Growth hasn't been easy; the company that barely survived lean years nearly choked on the unanticipated surge in sales.

"I saw a liquidity crisis coming in May 2012," Chief Financial Officer Bill Malchow recalled. The company didn't have sufficient cash for the increased supplies and equipment needed to meet the explosion in demand.

However, Plasti Dip was able to arrange financing to cover a several-million-dollar plant expansion, working capital and an expanded workforce. It also opened a Milwaukee distribution center.

The sales growth and enhanced cash flow that followed allowed Plasti Dip to emerge debt-free by 2013.

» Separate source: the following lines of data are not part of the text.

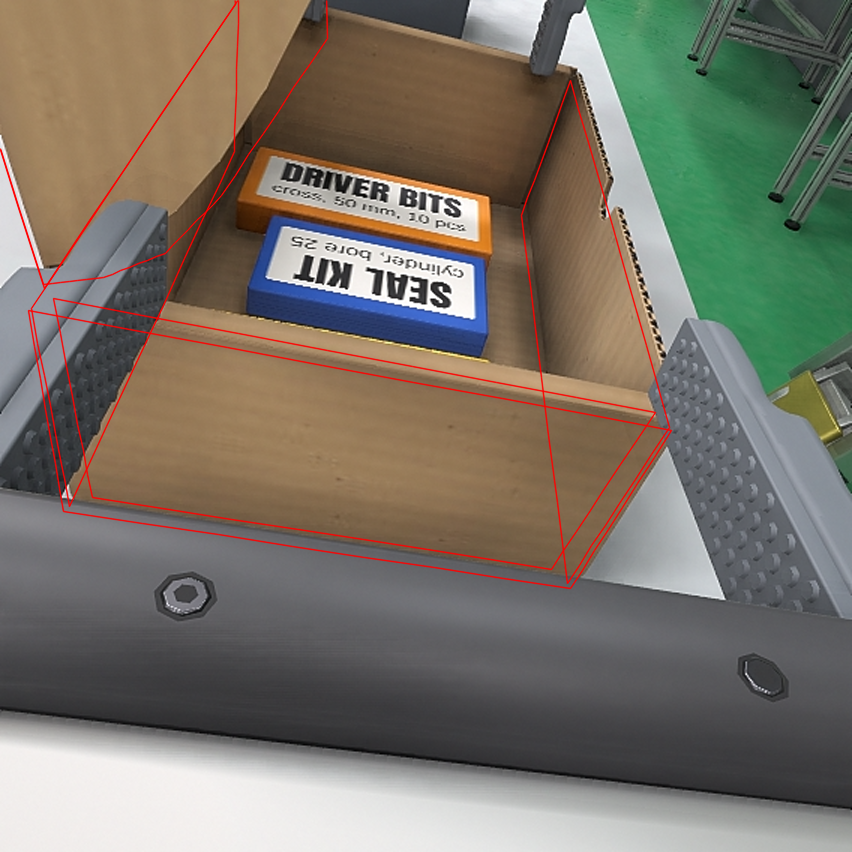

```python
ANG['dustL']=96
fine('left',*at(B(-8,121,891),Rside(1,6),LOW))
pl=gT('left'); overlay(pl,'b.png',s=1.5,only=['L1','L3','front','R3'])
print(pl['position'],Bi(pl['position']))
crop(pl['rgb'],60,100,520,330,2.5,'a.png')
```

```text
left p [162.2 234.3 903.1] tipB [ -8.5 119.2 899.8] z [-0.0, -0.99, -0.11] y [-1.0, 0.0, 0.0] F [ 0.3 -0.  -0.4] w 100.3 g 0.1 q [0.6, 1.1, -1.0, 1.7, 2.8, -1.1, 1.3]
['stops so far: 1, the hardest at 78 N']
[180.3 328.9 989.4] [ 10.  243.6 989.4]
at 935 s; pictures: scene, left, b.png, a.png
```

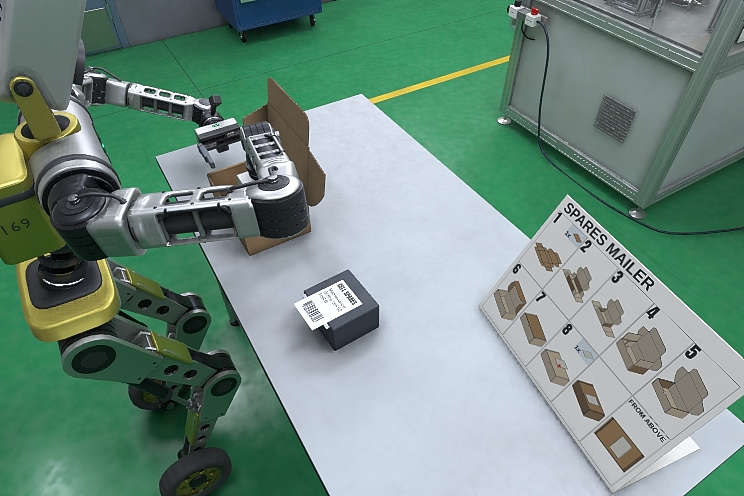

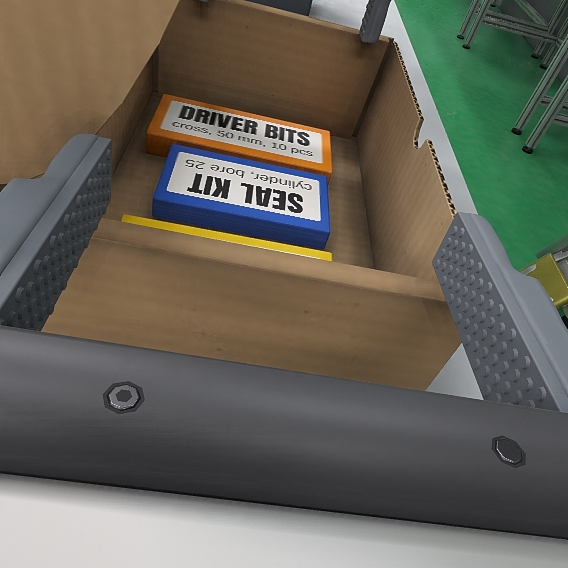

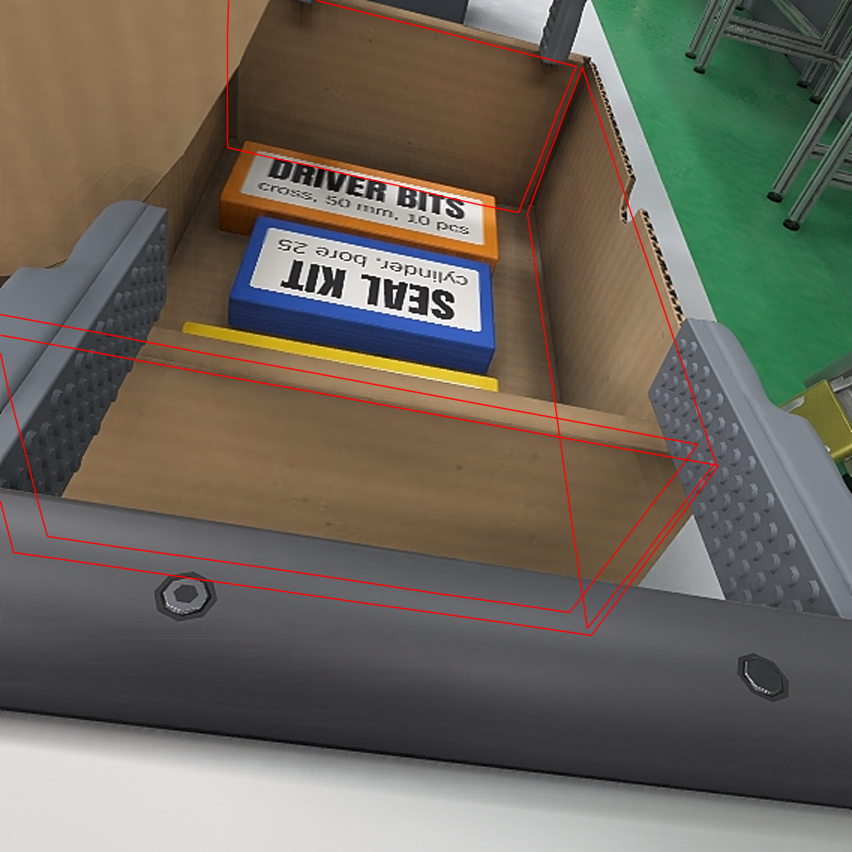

The role that the Blaine workforce played was not lost on management. Wages range from $13 to $25 an hour for most workers, plus benefits, profit-sharing and a 401(k).

Founder Robert Haasl, who died in 1998, shared the wealth in profitable years with the workers through an employee profit-sharing plan. Two years ago, Scott Haasl started the increasingly rare traditional defined-benefit pension plan.

"And we serve free pizza lunches the first Monday of every month," he added.

The company has also retooled its marketing, turning to an outside firm for help.

"They reached out to us in 2013 and we realized this was one of the more unusual social media cases we'd seen," said Sue Kruskopf, CEO of Minneapolis-based Kruskopf & Co. "We usually work with clients who are trying to develop content for social media. Plasti Dip already had a fan base developing all kinds of content on social media. A great situation. We just had to harness it."

Kruskopf put together a website called "DipheadsUnite.com" for the handyman, automotive and craft markets that features new uses developed by customers.

"They are a great client," Kruskopf said of Plasti Dip. "Unassuming, fun and willing to take some risks. We didn't do anything fancy."

Meanwhile, competition has heated up. Rust-Oleum, Sherwin-Williams unit Dupli-Color and others have introduced similar products.

Plasti Dip expects sales to grow another 7 percent this year, to $38 million. The more moderate growth means Haasl, a guy who survived lean years as well as the recent boom, now has more time to think and plan.

"We're going from reactive to proactive," Haasl said earlier this month. "We're about to reinvent the categories we invented. We're not just catching up anymore."